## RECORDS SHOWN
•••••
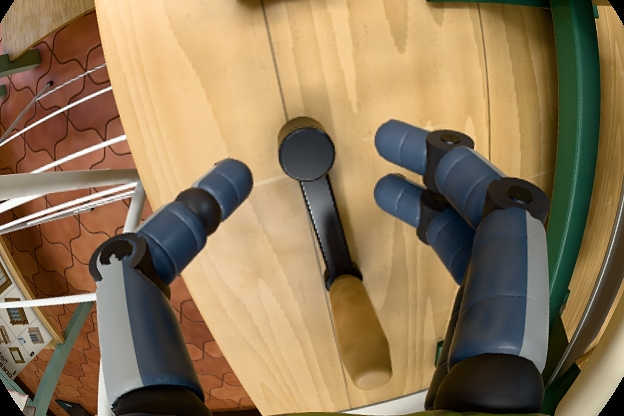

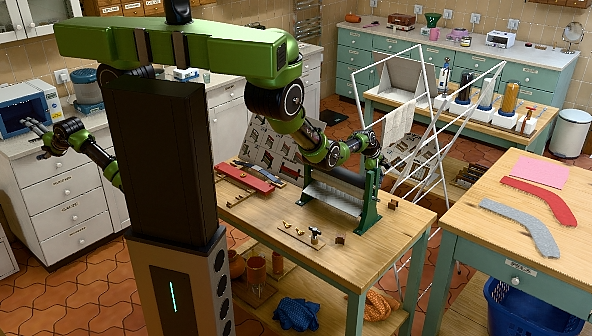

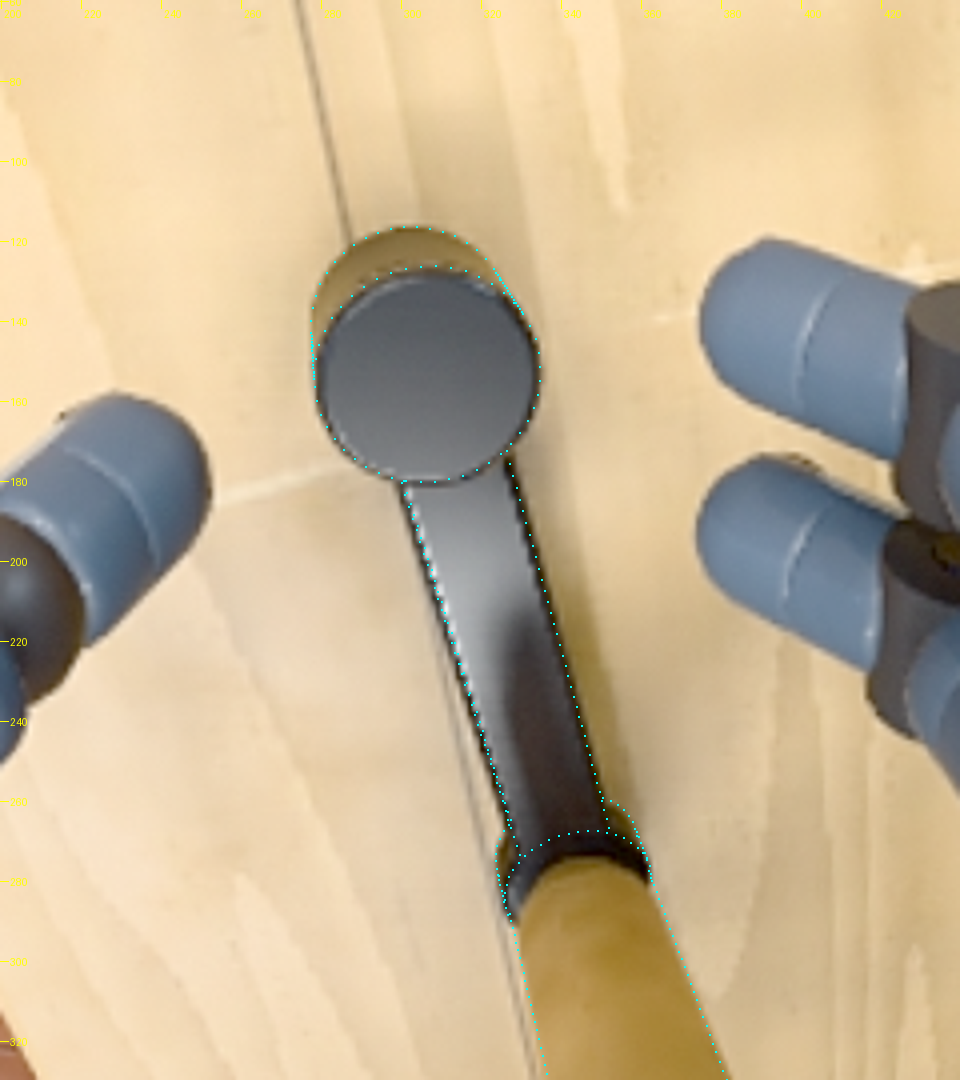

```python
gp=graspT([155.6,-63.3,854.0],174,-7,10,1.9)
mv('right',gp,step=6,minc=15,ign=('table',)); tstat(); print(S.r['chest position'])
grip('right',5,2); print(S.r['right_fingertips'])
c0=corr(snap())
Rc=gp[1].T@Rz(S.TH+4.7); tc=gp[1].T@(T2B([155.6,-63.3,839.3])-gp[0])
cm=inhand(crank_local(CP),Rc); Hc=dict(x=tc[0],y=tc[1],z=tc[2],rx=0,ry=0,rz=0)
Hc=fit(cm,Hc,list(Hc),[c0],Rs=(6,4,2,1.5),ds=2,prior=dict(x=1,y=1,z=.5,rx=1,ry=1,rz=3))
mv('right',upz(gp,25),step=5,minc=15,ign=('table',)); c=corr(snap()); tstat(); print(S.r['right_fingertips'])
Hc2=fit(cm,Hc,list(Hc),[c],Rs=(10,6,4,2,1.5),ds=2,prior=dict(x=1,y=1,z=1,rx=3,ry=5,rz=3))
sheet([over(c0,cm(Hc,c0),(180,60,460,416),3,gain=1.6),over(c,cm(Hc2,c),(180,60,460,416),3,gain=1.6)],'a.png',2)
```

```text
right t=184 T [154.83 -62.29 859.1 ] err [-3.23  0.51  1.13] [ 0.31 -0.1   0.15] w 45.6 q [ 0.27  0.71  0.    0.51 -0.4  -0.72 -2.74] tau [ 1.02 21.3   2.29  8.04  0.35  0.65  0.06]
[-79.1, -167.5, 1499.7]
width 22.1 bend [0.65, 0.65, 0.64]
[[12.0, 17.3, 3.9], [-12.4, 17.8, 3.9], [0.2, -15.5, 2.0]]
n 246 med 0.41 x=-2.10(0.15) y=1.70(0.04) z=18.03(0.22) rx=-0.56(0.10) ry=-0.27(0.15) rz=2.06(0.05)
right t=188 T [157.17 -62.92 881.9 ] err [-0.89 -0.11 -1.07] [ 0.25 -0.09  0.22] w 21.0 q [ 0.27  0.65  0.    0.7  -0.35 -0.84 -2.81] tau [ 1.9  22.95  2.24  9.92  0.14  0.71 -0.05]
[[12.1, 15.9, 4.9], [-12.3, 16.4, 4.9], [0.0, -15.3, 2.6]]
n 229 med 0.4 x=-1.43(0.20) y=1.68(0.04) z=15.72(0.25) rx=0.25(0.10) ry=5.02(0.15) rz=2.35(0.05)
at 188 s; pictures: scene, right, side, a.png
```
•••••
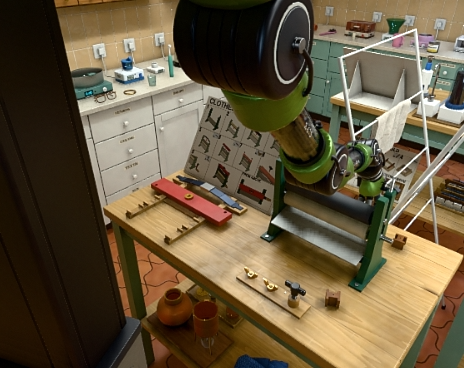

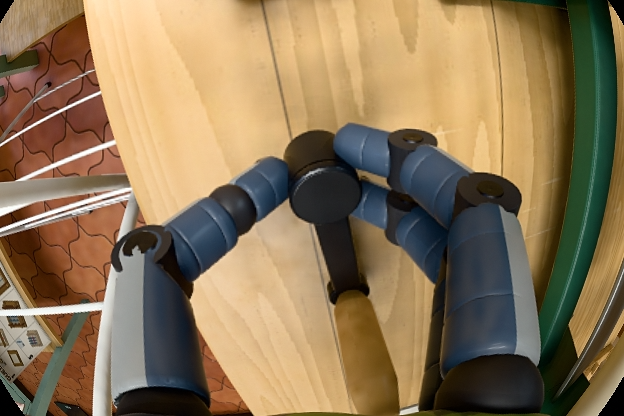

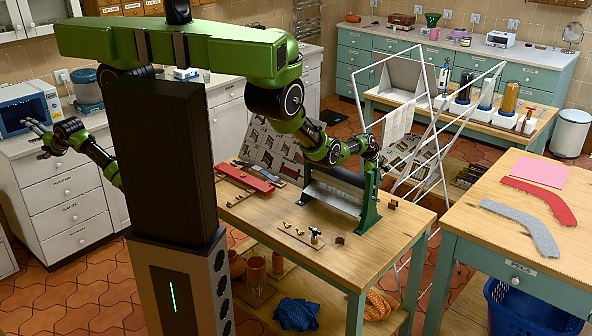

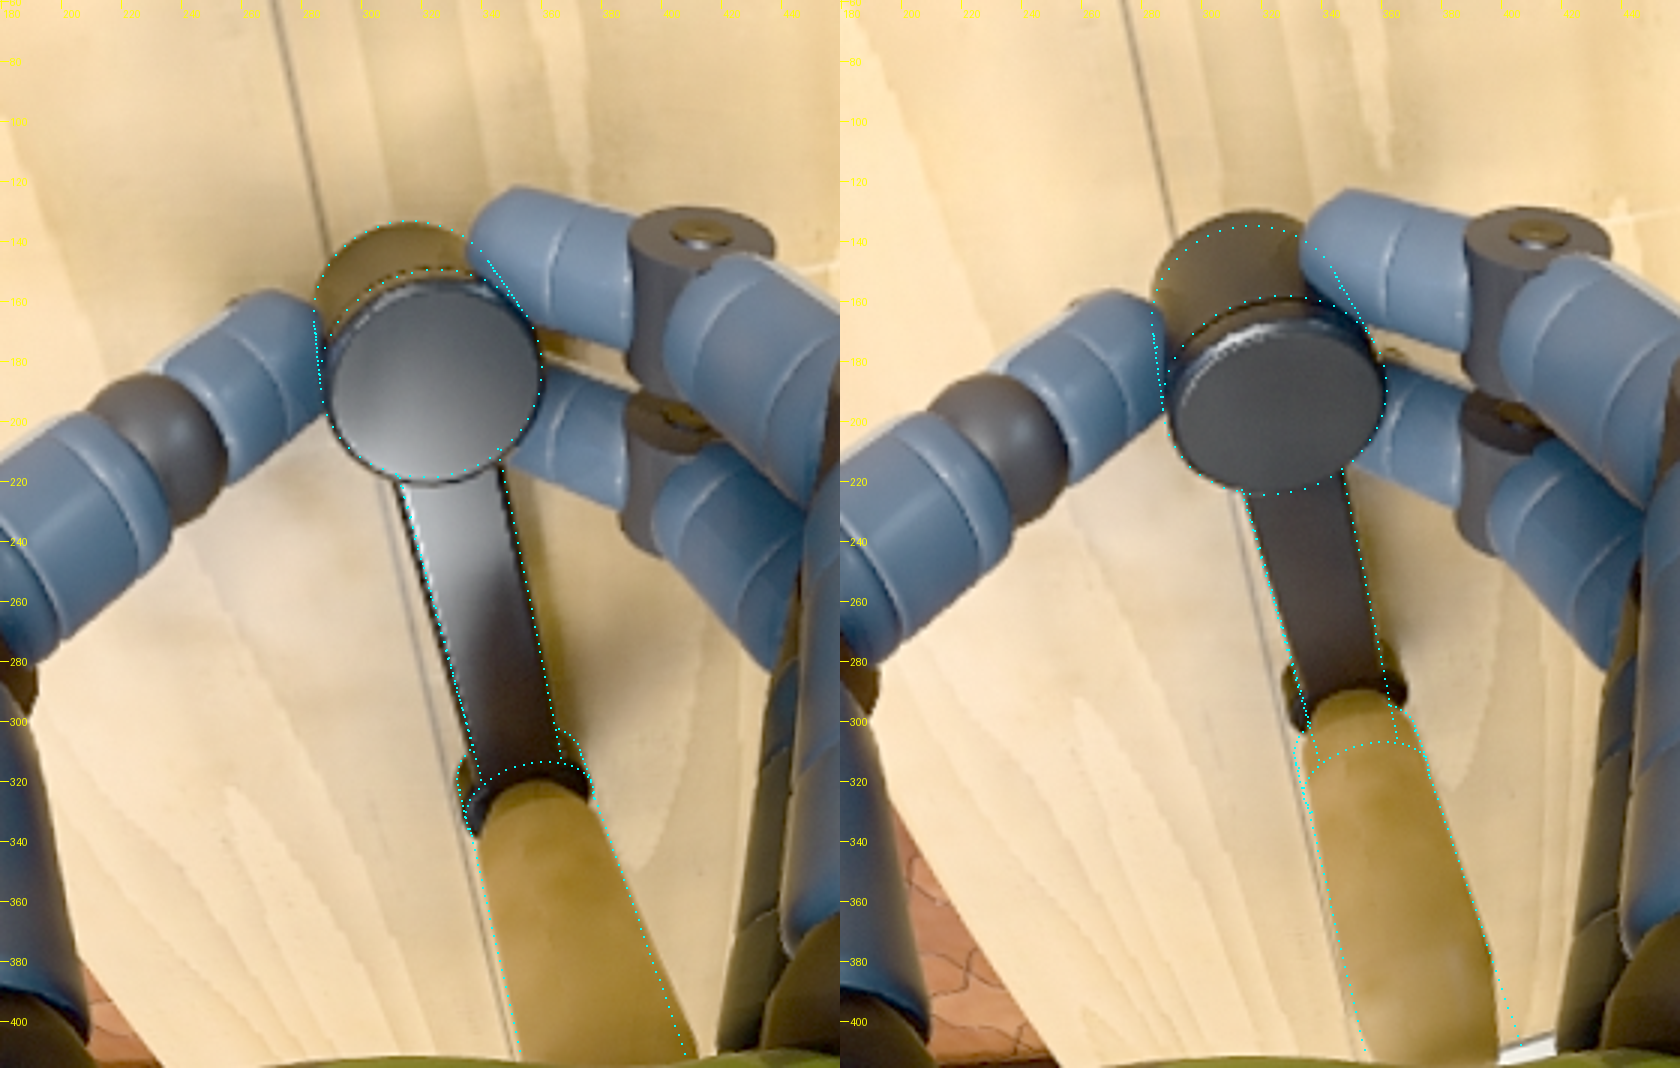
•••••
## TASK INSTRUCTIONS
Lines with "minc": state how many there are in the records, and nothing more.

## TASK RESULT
2